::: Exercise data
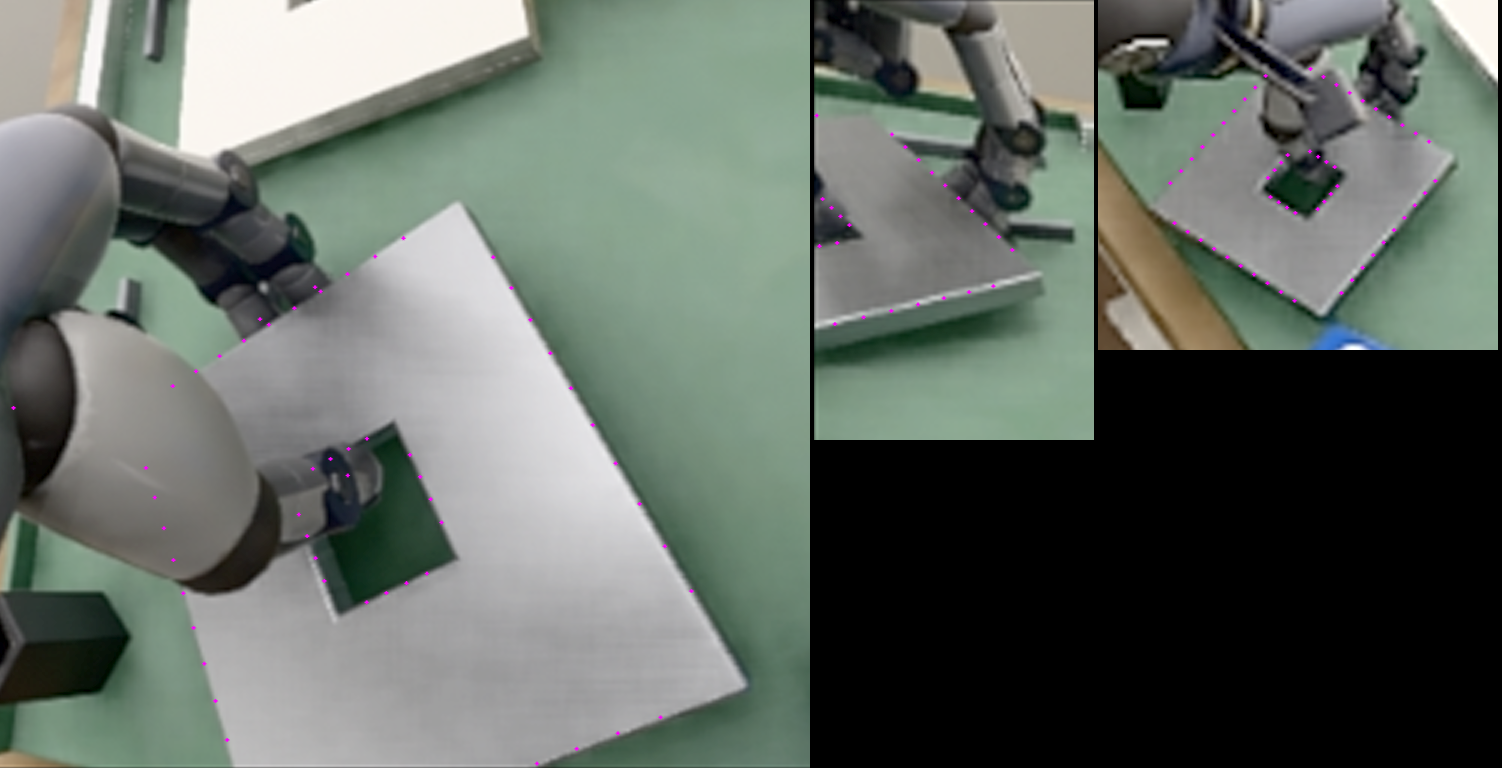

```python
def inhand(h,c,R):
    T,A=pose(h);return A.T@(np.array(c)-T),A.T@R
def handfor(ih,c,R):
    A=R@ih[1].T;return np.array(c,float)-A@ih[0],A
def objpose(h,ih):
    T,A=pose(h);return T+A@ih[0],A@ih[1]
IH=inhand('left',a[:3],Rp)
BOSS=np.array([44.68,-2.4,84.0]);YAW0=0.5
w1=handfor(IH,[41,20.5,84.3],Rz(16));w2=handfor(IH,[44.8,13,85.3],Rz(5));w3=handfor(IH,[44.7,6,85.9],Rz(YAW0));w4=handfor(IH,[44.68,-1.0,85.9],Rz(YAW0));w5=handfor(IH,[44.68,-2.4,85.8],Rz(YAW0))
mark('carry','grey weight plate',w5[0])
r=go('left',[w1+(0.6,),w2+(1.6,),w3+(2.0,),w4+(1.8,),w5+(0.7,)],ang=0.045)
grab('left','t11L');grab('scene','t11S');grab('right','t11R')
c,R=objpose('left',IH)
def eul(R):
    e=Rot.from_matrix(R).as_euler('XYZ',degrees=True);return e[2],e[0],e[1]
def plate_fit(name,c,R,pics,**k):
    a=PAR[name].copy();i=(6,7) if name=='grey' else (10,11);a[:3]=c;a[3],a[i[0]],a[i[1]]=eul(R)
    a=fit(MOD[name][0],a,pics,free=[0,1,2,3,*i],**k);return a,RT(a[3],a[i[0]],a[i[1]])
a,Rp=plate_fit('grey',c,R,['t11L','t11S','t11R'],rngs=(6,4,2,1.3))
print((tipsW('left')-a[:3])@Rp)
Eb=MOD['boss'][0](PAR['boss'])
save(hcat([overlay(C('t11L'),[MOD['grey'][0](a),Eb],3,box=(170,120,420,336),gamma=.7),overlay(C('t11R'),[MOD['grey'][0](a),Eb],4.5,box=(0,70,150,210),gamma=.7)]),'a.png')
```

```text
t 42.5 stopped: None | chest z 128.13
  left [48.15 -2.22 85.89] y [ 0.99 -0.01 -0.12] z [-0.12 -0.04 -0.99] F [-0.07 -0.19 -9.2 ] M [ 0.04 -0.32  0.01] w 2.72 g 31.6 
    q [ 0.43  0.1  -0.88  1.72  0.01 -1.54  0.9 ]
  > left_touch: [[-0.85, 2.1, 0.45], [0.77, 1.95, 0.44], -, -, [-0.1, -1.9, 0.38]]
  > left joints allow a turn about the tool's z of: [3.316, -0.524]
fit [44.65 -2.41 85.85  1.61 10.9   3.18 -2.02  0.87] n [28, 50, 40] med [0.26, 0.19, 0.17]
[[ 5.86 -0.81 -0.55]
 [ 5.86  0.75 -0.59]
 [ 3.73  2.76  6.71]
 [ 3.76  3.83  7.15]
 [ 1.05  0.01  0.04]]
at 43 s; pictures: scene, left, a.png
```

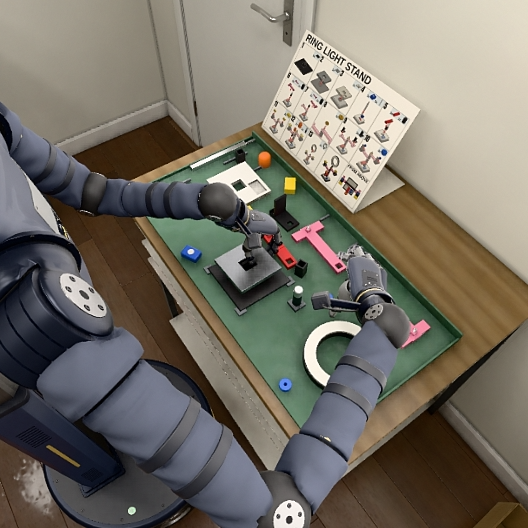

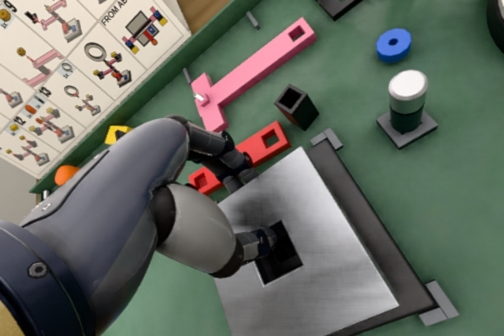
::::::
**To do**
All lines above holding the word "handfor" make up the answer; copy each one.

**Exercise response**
def handfor(ih,c,R):
w1=handfor(IH,[41,20.5,84.3],Rz(16));w2=handfor(IH,[44.8,13,85.3],Rz(5));w3=handfor(IH,[44.7,6,85.9],Rz(YAW0));w4=handfor(IH,[44.68,-1.0,85.9],Rz(YAW0));w5=handfor(IH,[44.68,-2.4,85.8],Rz(YAW0))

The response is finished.